1. Let the array 'ADJ' store the given tree in the adjacency list form, and let the array 'DEGREE' store the degree of each node of the tree.
2. Let ‘Q’ be an empty queue. Insert all leaves of the tree into ‘Q’, leaves of a tree are nodes which have degree equal to 1.
3. Let 'TREE_SIZE' be a variable that stores the number of nodes in the tree. Initialize it as ‘N’.
4. While 'TREE_SIZE' is greater than 2, then
   • Let 'CURR_SIZE' denote the number of elements in the queue.
   • Subtract 'CURR_SIZE' from 'TREE_SIZE' as we will be removing 'CURR_SIZE' leaves from the tree in this iteration.

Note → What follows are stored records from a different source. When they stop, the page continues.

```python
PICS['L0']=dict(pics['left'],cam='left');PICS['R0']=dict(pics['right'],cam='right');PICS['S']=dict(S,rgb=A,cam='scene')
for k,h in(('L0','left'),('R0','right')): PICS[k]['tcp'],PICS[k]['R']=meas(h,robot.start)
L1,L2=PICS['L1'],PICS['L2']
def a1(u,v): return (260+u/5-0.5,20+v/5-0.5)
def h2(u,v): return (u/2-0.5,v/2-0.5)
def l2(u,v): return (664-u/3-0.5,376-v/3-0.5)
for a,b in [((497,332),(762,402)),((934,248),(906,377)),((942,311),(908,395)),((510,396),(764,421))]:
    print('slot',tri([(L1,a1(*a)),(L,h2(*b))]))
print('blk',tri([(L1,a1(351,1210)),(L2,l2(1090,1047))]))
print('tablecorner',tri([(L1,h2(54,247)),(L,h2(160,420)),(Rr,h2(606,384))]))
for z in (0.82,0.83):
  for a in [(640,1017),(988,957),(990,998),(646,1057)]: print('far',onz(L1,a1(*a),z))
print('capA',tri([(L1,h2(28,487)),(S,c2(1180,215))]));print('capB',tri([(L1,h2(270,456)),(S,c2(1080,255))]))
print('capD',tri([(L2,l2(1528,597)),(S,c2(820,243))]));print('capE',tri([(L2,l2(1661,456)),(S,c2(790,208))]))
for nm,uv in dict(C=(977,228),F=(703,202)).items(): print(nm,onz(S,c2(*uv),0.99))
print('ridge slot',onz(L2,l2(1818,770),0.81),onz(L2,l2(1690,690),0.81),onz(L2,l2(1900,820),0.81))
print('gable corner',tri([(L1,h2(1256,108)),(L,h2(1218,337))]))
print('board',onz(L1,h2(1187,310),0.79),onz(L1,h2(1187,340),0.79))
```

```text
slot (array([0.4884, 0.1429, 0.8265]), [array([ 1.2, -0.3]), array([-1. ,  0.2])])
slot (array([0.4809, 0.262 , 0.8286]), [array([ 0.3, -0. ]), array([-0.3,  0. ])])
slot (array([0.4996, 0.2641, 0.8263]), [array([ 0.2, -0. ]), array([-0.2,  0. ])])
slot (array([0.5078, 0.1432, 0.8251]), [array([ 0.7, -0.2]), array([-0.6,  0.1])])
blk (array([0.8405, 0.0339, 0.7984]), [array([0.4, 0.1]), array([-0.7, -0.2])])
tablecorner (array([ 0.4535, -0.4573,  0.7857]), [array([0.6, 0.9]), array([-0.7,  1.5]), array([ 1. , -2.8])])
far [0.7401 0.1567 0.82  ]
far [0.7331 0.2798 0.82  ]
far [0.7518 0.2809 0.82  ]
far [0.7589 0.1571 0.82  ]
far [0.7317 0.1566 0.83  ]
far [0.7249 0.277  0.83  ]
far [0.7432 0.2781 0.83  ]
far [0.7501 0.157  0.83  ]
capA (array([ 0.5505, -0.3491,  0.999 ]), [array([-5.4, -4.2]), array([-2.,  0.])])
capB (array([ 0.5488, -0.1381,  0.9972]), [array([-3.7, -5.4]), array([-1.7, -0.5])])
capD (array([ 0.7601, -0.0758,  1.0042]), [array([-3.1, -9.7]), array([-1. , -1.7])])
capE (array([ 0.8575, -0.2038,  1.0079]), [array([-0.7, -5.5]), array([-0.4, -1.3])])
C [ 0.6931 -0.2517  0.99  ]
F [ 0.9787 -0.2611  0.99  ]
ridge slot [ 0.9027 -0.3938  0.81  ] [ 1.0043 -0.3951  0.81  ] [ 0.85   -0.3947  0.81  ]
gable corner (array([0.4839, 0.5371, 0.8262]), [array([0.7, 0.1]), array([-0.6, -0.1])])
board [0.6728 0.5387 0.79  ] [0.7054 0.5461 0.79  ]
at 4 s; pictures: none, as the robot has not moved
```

   • Iterate from ‘i’ = 1 to 'CURR_SIZE'
     • Remove an element from the queue. Let 'CURR_ELEMENT' be the removed element.
     • Iterate through all adjacent nodes of 'CURR_ELEMENT'
       • Let ‘CURR_NEIGHBOUR’ be the current node.
       • Decrease 'DEGREE'[CURR_NEIGHBOUR] by 1. This step works because decreasing the degree of the node by 1 is equivalent to removing one of its adjacent nodes.
       • If 'DEGREE'[CURR_NEIGHBOUR] is equal to 1, then add CURR_NEIGHBOUR into the queue. Here we are checking if the neighbour node after removing one of its adjacent nodes becomes a leaf.
5. Let 'ANS' be the array that stores all the optimal nodes.
6. Insert all elements of the queue into the array 'ANS'.
7. Sort the array 'ANS' and return the sorted array.